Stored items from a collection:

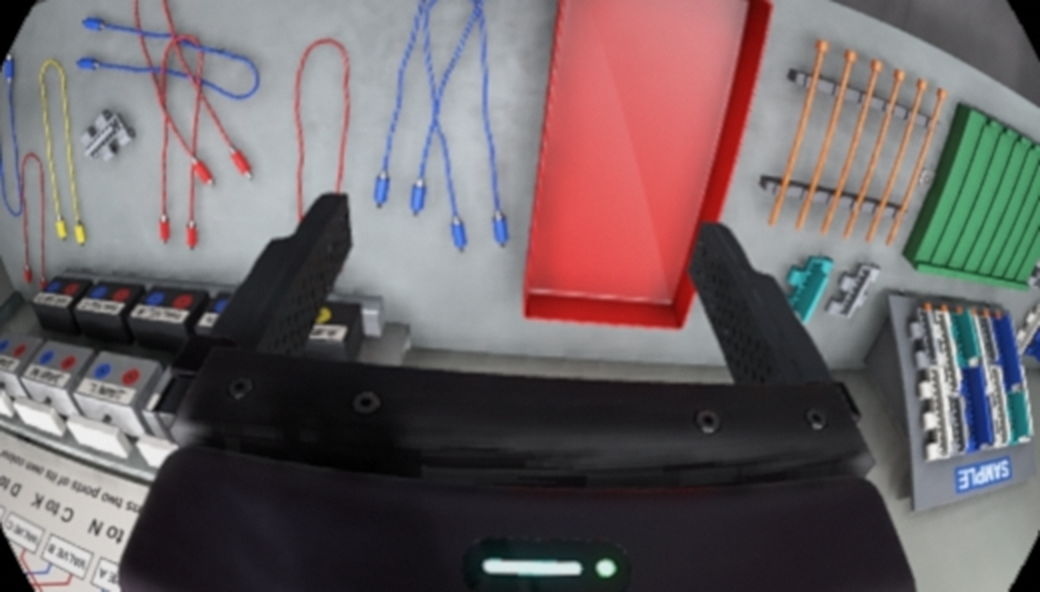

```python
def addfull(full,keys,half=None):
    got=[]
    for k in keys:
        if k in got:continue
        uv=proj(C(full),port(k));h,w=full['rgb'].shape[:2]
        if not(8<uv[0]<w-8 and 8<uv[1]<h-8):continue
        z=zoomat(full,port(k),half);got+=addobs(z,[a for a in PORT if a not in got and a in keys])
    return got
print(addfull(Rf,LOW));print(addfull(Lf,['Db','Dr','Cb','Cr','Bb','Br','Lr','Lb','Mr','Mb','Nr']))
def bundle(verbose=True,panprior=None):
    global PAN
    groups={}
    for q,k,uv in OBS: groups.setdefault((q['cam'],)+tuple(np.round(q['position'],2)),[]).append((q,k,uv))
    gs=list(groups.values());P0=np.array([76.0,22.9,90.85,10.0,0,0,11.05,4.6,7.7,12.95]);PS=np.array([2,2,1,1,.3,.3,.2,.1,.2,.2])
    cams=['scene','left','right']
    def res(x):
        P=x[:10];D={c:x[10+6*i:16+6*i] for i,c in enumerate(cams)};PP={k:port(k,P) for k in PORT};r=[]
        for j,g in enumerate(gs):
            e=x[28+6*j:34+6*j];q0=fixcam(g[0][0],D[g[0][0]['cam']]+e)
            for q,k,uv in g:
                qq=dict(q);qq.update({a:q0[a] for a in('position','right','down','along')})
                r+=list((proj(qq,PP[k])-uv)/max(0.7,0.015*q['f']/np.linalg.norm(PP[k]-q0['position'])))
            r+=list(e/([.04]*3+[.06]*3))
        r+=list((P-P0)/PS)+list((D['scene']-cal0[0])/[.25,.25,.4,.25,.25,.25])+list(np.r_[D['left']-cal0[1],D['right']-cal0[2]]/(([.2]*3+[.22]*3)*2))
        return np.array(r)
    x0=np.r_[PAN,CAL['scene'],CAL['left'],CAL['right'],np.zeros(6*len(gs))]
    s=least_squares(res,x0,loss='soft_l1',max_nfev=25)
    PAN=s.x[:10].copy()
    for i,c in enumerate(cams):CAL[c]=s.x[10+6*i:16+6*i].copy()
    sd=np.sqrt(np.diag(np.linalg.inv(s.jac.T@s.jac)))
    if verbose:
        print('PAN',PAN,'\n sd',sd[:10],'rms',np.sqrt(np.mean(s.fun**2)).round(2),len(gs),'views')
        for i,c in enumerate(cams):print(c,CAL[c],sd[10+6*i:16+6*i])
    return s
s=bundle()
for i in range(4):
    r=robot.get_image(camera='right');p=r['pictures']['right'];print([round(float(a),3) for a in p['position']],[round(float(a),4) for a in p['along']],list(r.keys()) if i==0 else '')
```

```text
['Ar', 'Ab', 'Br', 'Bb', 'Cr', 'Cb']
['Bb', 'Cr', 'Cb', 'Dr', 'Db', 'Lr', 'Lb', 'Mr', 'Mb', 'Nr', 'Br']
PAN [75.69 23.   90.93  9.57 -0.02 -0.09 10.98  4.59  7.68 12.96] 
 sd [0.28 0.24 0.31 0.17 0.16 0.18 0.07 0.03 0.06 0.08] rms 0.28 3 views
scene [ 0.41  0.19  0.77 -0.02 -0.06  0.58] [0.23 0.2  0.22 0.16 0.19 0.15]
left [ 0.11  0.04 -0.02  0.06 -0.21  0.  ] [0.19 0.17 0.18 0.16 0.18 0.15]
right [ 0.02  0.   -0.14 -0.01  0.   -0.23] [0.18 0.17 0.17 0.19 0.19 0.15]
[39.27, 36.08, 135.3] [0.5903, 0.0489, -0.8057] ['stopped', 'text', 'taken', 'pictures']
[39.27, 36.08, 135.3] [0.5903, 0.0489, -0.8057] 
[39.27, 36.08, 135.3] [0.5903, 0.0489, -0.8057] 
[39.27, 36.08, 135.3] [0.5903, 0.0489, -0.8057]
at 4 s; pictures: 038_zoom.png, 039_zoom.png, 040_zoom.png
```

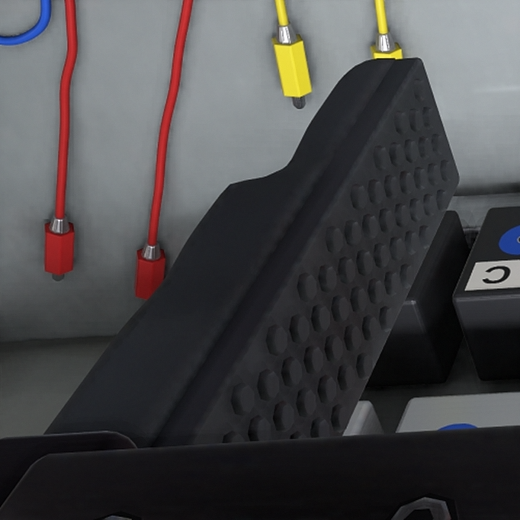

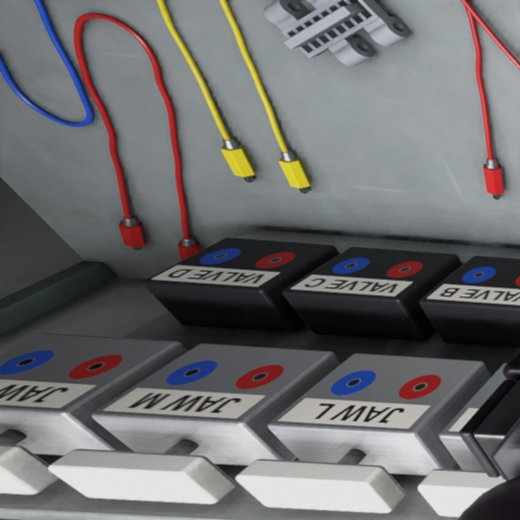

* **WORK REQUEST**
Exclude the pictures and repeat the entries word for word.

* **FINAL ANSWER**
```python
def addfull(full,keys,half=None):
    got=[]
    for k in keys:
        if k in got:continue
        uv=proj(C(full),port(k));h,w=full['rgb'].shape[:2]
        if not(8<uv[0]<w-8 and 8<uv[1]<h-8):continue
        z=zoomat(full,port(k),half);got+=addobs(z,[a for a in PORT if a not in got and a in keys])
    return got
print(addfull(Rf,LOW));print(addfull(Lf,['Db','Dr','Cb','Cr','Bb','Br','Lr','Lb','Mr','Mb','Nr']))
def bundle(verbose=True,panprior=None):
    global PAN
    groups={}
    for q,k,uv in OBS: groups.setdefault((q['cam'],)+tuple(np.round(q['position'],2)),[]).append((q,k,uv))
    gs=list(groups.values());P0=np.array([76.0,22.9,90.85,10.0,0,0,11.05,4.6,7.7,12.95]);PS=np.array([2,2,1,1,.3,.3,.2,.1,.2,.2])
    cams=['scene','left','right']
    def res(x):
        P=x[:10];D={c:x[10+6*i:16+6*i] for i,c in enumerate(cams)};PP={k:port(k,P) for k in PORT};r=[]
        for j,g in enumerate(gs):
            e=x[28+6*j:34+6*j];q0=fixcam(g[0][0],D[g[0][0]['cam']]+e)
            for q,k,uv in g:
                qq=dict(q);qq.update({a:q0[a] for a in('position','right','down','along')})
                r+=list((proj(qq,PP[k])-uv)/max(0.7,0.015*q['f']/np.linalg.norm(PP[k]-q0['position'])))
            r+=list(e/([.04]*3+[.06]*3))
        r+=list((P-P0)/PS)+list((D['scene']-cal0[0])/[.25,.25,.4,.25,.25,.25])+list(np.r_[D['left']-cal0[1],D['right']-cal0[2]]/(([.2]*3+[.22]*3)*2))
        return np.array(r)
    x0=np.r_[PAN,CAL['scene'],CAL['left'],CAL['right'],np.zeros(6*len(gs))]
    s=least_squares(res,x0,loss='soft_l1',max_nfev=25)
    PAN=s.x[:10].copy()
    for i,c in enumerate(cams):CAL[c]=s.x[10+6*i:16+6*i].copy()
    sd=np.sqrt(np.diag(np.linalg.inv(s.jac.T@s.jac)))
    if verbose:
        print('PAN',PAN,'\n sd',sd[:10],'rms',np.sqrt(np.mean(s.fun**2)).round(2),len(gs),'views')
        for i,c in enumerate(cams):print(c,CAL[c],sd[10+6*i:16+6*i])
    return s
s=bundle()
for i in range(4):
    r=robot.get_image(camera='right');p=r['pictures']['right'];print([round(float(a),3) for a in p['position']],[round(float(a),4) for a in p['along']],list(r.keys()) if i==0 else '')
```

```text
['Ar', 'Ab', 'Br', 'Bb', 'Cr', 'Cb']
['Bb', 'Cr', 'Cb', 'Dr', 'Db', 'Lr', 'Lb', 'Mr', 'Mb', 'Nr', 'Br']
PAN [75.69 23.   90.93  9.57 -0.02 -0.09 10.98  4.59  7.68 12.96] 
 sd [0.28 0.24 0.31 0.17 0.16 0.18 0.07 0.03 0.06 0.08] rms 0.28 3 views
scene [ 0.41  0.19  0.77 -0.02 -0.06  0.58] [0.23 0.2  0.22 0.16 0.19 0.15]
left [ 0.11  0.04 -0.02  0.06 -0.21  0.  ] [0.19 0.17 0.18 0.16 0.18 0.15]
right [ 0.02  0.   -0.14 -0.01  0.   -0.23] [0.18 0.17 0.17 0.19 0.19 0.15]
[39.27, 36.08, 135.3] [0.5903, 0.0489, -0.8057] ['stopped', 'text', 'taken', 'pictures']
[39.27, 36.08, 135.3] [0.5903, 0.0489, -0.8057] 
[39.27, 36.08, 135.3] [0.5903, 0.0489, -0.8057] 
[39.27, 36.08, 135.3] [0.5903, 0.0489, -0.8057]
at 4 s; pictures: 038_zoom.png, 039_zoom.png, 040_zoom.png
```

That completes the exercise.